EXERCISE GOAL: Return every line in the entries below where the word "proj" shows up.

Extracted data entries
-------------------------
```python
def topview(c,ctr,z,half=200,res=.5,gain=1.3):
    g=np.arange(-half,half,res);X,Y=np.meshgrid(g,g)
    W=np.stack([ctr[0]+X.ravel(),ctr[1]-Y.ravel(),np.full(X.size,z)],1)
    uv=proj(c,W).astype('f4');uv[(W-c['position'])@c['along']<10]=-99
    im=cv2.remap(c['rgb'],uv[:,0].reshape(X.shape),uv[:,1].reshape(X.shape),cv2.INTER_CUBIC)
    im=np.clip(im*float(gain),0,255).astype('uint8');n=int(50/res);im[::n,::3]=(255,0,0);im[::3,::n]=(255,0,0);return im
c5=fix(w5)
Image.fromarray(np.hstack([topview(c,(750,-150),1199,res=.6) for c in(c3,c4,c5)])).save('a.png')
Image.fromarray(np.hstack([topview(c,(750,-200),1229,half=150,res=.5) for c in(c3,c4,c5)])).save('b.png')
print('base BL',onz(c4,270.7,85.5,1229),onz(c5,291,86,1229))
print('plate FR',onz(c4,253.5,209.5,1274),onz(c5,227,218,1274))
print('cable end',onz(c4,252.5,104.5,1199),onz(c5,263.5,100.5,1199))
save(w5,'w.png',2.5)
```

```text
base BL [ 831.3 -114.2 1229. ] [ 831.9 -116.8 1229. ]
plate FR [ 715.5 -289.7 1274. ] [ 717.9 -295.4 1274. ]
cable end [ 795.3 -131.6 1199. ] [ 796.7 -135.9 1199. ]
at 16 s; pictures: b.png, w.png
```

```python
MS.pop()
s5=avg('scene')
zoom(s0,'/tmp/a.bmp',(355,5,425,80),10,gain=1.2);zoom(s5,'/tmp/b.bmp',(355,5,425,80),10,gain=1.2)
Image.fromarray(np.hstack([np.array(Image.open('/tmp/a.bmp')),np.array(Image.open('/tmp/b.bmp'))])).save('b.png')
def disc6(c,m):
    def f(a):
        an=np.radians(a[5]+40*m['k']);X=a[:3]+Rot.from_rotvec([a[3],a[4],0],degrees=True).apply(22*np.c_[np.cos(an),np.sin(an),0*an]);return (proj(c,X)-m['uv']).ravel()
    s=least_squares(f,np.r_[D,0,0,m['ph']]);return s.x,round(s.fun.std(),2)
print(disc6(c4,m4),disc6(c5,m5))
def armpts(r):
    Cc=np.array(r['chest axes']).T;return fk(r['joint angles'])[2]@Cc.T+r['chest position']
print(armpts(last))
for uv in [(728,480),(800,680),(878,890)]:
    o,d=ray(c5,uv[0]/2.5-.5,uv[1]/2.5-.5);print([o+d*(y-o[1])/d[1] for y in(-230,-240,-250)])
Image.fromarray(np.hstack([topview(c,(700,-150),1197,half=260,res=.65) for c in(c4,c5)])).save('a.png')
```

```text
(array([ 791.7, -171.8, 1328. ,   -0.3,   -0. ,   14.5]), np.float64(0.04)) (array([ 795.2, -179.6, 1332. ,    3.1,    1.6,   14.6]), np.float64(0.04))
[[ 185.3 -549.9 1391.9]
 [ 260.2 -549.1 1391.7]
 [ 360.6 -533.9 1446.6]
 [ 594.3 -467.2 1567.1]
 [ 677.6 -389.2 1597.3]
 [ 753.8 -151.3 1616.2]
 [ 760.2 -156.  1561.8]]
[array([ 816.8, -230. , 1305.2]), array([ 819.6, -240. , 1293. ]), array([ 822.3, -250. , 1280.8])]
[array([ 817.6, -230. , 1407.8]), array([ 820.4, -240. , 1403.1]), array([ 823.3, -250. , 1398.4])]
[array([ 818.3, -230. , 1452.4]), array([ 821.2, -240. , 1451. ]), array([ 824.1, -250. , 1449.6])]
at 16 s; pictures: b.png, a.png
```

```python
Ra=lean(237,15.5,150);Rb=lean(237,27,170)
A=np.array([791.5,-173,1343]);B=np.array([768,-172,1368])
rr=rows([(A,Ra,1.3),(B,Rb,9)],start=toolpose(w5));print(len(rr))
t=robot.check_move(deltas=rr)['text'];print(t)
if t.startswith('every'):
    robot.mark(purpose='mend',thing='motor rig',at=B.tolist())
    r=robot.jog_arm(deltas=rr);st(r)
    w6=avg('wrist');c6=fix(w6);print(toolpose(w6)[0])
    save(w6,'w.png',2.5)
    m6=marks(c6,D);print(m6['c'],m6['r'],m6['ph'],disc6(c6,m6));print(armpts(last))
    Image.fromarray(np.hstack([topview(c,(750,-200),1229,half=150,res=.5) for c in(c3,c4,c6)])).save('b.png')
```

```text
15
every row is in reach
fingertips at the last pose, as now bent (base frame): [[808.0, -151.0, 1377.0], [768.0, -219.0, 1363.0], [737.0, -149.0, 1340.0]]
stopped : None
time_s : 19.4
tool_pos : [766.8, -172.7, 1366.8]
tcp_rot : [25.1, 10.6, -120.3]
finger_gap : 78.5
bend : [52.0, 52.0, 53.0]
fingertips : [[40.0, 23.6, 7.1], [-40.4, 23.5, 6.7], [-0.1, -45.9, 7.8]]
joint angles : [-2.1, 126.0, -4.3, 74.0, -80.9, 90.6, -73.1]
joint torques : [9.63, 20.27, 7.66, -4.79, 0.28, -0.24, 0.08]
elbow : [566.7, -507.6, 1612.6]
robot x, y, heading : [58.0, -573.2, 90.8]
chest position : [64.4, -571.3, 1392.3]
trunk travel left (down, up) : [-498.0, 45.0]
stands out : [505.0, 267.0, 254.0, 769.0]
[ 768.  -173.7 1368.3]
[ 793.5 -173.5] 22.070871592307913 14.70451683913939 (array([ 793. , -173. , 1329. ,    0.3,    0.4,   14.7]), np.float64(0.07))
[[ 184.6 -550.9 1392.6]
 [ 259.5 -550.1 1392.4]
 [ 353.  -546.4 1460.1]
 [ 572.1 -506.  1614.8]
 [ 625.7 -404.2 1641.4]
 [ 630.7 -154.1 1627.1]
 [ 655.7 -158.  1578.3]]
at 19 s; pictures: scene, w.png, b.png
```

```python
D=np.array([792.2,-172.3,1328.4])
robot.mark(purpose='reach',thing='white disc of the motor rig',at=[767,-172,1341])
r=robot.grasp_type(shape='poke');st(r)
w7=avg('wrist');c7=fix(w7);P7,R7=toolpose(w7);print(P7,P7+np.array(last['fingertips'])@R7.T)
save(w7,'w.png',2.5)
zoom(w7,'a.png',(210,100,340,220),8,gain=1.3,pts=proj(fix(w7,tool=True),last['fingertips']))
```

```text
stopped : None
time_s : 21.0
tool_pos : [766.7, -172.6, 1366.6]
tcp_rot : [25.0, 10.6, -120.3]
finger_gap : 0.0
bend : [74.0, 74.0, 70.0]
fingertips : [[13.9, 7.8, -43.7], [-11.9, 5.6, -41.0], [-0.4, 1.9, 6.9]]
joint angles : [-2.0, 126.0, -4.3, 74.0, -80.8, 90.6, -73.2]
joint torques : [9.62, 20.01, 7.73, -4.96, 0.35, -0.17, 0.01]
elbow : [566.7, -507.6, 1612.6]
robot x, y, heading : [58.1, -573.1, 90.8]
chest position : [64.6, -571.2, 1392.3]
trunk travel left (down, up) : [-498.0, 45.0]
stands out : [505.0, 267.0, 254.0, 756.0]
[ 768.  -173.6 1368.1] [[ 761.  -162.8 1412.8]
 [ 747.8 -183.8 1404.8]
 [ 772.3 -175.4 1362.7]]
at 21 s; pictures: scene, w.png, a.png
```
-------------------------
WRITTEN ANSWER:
    uv=proj(c,W).astype('f4');uv[(W-c['position'])@c['along']<10]=-99
        an=np.radians(a[5]+40*m['k']);X=a[:3]+Rot.from_rotvec([a[3],a[4],0],degrees=True).apply(22*np.c_[np.cos(an),np.sin(an),0*an]);return (proj(c,X)-m['uv']).ravel()
zoom(w7,'a.png',(210,100,340,220),8,gain=1.3,pts=proj(fix(w7,tool=True),last['fingertips']))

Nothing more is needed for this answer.